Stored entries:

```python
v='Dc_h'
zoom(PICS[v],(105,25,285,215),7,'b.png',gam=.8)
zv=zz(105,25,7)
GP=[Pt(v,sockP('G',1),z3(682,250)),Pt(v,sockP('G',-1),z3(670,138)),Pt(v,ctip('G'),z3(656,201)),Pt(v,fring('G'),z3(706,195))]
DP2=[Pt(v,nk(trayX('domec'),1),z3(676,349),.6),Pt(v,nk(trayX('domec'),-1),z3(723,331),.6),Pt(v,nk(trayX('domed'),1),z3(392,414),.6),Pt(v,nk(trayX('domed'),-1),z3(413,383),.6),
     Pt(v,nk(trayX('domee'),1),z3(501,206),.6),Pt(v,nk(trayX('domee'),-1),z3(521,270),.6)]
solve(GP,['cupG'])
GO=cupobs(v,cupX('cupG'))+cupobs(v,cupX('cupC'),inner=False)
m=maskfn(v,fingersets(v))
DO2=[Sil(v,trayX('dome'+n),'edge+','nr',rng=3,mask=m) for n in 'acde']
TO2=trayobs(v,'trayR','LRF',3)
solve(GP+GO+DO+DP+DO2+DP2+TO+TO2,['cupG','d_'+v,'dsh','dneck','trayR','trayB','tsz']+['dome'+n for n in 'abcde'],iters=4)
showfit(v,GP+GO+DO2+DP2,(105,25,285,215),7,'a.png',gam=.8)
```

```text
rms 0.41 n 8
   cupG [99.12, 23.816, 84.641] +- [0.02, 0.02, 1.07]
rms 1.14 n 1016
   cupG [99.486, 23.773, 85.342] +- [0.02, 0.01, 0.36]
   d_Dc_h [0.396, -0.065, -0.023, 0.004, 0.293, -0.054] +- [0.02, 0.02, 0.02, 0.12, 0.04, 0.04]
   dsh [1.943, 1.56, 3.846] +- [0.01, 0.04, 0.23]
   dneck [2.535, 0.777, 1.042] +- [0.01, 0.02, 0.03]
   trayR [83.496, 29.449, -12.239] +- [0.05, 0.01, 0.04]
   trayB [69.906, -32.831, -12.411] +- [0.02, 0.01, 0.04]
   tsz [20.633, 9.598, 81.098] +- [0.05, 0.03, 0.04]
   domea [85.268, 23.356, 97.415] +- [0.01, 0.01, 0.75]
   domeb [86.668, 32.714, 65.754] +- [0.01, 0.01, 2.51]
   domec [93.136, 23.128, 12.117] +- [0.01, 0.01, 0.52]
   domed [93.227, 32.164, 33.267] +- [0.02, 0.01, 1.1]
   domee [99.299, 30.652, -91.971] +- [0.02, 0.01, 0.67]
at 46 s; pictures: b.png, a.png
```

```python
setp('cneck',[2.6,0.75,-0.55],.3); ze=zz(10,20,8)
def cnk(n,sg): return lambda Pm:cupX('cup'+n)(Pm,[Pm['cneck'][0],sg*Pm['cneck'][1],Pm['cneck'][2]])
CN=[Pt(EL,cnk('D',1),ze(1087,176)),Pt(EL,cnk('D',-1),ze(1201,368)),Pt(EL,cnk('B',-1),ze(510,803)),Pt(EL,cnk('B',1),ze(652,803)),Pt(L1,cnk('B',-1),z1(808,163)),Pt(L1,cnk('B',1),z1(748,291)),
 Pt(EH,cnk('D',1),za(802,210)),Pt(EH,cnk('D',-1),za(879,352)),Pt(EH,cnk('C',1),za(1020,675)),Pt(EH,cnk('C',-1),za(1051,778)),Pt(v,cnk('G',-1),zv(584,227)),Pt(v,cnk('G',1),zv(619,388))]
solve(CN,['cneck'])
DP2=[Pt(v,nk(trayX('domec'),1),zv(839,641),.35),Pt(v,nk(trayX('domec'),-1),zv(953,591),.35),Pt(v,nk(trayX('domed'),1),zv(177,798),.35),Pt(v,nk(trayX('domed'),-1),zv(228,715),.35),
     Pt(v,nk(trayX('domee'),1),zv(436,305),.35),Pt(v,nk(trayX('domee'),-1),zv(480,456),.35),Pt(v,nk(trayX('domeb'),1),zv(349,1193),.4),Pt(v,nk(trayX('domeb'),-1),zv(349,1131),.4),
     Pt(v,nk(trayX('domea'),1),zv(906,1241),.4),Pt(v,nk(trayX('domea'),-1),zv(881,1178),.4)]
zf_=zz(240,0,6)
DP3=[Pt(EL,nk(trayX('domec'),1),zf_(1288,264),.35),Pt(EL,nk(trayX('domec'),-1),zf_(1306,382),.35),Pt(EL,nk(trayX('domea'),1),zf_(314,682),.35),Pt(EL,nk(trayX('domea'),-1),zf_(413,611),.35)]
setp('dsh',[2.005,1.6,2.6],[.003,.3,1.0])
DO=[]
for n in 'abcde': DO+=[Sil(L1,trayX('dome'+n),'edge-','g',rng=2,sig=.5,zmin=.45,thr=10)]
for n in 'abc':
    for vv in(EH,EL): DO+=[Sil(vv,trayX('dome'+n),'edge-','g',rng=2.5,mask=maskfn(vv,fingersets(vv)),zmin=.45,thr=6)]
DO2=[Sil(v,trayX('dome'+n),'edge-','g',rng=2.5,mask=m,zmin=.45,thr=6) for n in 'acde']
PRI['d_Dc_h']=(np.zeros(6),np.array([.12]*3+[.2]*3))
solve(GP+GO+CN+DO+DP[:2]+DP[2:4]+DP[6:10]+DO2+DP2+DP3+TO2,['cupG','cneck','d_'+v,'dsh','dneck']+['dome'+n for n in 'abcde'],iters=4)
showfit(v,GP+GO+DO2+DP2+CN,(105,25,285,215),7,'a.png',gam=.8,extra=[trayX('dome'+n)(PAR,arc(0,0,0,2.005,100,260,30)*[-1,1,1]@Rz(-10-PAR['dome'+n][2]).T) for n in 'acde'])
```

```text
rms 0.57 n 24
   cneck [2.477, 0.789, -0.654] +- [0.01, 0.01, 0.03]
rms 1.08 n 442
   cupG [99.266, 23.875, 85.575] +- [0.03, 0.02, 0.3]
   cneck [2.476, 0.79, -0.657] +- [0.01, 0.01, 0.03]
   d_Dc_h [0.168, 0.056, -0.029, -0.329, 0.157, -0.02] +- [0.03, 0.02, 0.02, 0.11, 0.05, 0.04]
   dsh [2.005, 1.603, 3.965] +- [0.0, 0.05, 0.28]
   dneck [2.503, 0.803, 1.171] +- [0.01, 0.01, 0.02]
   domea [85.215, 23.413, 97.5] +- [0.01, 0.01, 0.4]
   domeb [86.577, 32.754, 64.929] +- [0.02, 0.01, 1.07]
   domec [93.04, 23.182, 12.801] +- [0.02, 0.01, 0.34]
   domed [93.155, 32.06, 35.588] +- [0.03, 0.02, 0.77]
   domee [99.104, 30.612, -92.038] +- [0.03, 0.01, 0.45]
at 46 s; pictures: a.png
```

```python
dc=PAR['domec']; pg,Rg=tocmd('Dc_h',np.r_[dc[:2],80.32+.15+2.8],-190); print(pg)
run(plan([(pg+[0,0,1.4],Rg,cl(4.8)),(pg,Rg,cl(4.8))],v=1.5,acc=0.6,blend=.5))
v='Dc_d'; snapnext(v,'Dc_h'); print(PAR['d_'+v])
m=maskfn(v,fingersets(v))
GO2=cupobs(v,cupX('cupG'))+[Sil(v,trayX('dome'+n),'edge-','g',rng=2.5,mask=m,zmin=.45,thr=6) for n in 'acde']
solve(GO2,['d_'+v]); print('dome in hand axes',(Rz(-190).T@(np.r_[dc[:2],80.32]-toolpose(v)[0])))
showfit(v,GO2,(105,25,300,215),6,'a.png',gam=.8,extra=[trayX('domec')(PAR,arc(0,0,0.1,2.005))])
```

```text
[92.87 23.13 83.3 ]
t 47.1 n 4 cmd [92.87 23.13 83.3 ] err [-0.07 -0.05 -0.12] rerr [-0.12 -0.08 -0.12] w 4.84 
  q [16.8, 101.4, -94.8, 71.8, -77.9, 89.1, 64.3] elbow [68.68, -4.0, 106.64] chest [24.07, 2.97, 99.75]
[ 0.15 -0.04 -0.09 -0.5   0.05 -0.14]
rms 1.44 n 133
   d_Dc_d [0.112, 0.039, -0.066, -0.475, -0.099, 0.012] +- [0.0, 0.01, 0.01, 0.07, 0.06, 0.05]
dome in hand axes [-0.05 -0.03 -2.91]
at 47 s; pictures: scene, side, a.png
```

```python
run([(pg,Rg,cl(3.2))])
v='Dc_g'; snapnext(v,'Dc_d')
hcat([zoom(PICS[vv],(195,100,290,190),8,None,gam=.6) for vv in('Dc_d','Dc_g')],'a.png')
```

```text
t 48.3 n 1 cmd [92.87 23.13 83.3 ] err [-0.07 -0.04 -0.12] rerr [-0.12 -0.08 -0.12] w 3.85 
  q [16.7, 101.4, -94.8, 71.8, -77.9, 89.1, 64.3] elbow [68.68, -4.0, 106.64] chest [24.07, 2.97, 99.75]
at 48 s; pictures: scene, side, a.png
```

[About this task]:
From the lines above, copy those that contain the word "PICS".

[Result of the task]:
zoom(PICS[v],(105,25,285,215),7,'b.png',gam=.8)
hcat([zoom(PICS[vv],(195,100,290,190),8,None,gam=.6) for vv in('Dc_d','Dc_g')],'a.png')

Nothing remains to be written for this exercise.